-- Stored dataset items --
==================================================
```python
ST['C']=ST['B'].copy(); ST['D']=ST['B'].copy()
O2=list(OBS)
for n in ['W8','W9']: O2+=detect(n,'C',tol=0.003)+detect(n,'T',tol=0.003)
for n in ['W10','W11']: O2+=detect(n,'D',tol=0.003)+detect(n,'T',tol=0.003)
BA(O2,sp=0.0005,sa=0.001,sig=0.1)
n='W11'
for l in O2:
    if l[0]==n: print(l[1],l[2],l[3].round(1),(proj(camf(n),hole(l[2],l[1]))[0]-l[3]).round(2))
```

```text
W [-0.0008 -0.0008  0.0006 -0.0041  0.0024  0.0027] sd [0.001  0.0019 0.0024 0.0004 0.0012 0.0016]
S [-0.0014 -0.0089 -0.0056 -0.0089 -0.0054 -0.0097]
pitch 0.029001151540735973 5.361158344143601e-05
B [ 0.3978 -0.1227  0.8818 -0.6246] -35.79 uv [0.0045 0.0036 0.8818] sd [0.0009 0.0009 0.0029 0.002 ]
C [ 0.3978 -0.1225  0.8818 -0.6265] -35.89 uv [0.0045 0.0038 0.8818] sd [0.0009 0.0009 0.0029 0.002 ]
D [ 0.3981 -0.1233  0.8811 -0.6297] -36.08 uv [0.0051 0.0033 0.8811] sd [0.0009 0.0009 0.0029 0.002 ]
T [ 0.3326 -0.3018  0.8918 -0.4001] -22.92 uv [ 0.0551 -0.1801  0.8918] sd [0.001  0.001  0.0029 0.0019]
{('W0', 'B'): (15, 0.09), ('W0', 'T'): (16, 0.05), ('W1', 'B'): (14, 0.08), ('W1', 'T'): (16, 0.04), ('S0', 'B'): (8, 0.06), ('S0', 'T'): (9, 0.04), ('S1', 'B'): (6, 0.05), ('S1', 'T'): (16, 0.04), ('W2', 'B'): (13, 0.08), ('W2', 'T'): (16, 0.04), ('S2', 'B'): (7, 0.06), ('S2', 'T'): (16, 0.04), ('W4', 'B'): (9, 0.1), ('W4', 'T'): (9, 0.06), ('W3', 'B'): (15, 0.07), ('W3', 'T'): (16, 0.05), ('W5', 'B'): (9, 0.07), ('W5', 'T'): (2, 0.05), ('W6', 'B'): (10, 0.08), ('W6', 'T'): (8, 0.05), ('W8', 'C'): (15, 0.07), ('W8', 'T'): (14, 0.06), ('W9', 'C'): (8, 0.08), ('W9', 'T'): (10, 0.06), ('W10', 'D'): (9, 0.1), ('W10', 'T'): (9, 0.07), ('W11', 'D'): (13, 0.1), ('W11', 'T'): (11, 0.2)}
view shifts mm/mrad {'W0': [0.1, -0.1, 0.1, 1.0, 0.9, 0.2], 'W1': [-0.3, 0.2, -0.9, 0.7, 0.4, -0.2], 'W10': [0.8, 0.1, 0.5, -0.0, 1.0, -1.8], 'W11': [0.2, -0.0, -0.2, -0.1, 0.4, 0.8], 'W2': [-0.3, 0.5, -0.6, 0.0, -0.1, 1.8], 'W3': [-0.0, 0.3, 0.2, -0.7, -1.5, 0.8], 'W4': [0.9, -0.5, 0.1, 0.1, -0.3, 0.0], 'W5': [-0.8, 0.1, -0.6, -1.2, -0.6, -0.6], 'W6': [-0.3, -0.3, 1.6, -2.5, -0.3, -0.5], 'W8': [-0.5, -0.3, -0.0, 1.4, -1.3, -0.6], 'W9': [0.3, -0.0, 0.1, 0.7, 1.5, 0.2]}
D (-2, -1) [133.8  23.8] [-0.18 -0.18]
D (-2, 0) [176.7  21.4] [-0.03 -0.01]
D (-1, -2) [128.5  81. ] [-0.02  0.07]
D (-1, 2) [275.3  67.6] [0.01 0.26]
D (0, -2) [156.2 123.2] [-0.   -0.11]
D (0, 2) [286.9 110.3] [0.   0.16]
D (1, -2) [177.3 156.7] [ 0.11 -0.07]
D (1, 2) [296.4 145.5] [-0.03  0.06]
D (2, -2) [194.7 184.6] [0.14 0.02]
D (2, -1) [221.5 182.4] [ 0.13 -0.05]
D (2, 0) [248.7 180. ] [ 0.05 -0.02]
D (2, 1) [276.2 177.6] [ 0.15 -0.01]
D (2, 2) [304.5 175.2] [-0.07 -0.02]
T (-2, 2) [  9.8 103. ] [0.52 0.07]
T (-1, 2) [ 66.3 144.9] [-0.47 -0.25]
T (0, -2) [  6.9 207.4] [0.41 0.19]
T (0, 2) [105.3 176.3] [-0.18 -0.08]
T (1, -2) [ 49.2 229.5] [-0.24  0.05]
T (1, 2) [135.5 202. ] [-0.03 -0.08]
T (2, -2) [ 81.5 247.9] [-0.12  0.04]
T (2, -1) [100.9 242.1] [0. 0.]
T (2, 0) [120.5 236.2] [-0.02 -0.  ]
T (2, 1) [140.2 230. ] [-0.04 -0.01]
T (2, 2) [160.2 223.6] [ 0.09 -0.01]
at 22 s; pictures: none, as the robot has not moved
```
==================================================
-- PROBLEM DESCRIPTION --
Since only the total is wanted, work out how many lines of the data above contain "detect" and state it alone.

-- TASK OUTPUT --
2